George McGovern says we shouldn't have invaded Iraq. One reason: even if Saddam did have "a few weapons of mass destruction," it is assumed that "he would insure his incineration by attacking the United States." In other words, McGovern says, the moral position would have been to threaten to incinerate 5 million people in Baghdad if Saddam ever used WMDs, but it was immoral to remove Saddam now, at the cost of only a few hundred dead Iraqi civilians. Why? Because, to McGovern, striking first is wrong, but striking back after an attack is okay. But it is a sick, sick mind that believes the moral position is to do nothing until the only thing that we can do is incinerate 5 million innocent people - especially when the alternative, the thing we in fact have done, can prevent the 5-million-dead scenario at the cost of only a few hundred civilians dead now.
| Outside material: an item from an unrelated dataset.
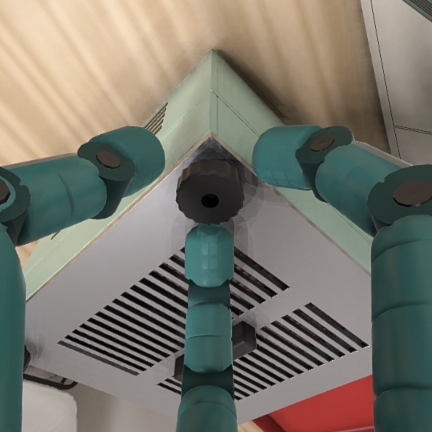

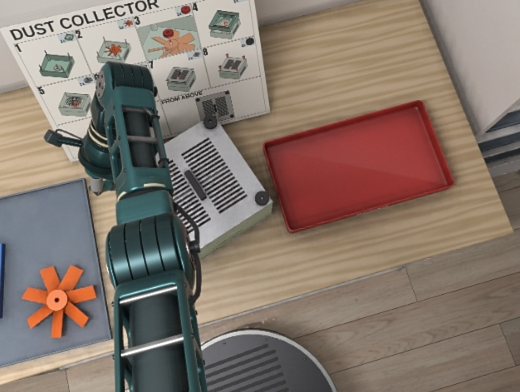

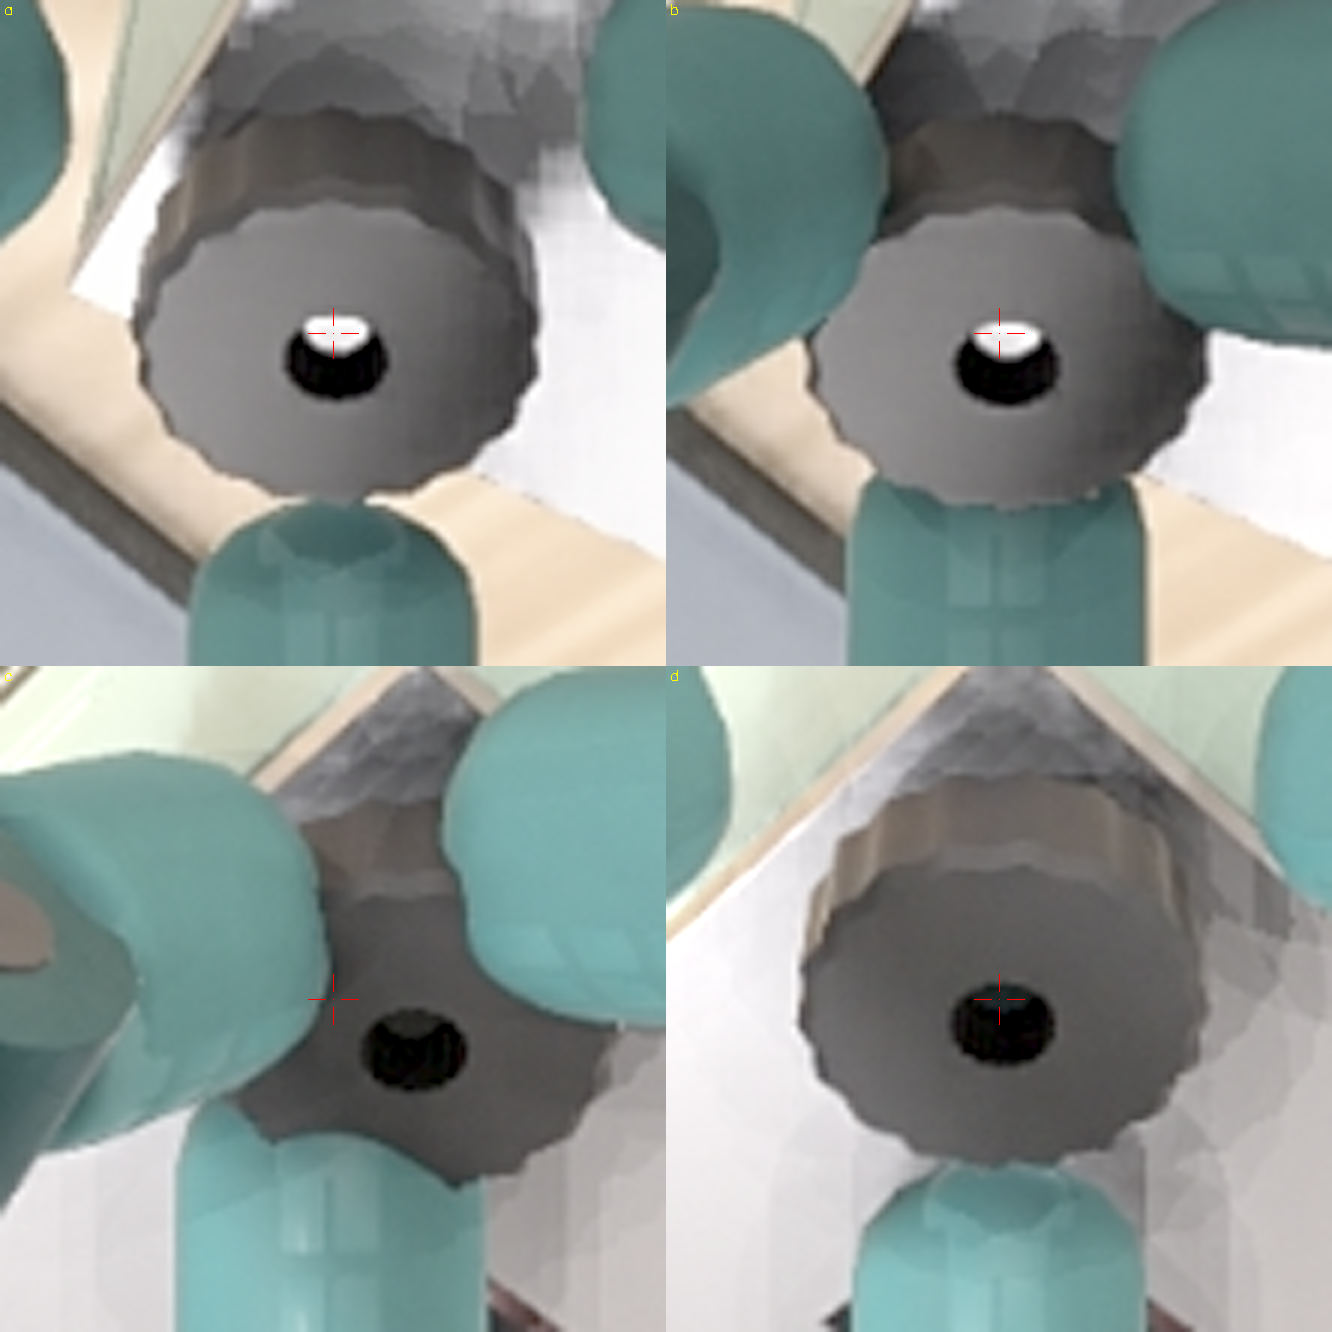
Yes, a few hundred - perhaps a few thousand - Iraqi civilians died. But had we not acted now, a few years from now - - motivated by anger and revenge rather than aiming for prevention - we might have had to murder five million Iraqis because one madman set off a suitcase nuke that killed millions in Tel Aviv. Or New York. Or your town.

This is not a perfect world. Some moral decisions do not involve black-and-white choices. We made the right choice sending the Enola Gay to Hiroshima. And history will say we made the right choice sending the troops into Iraq.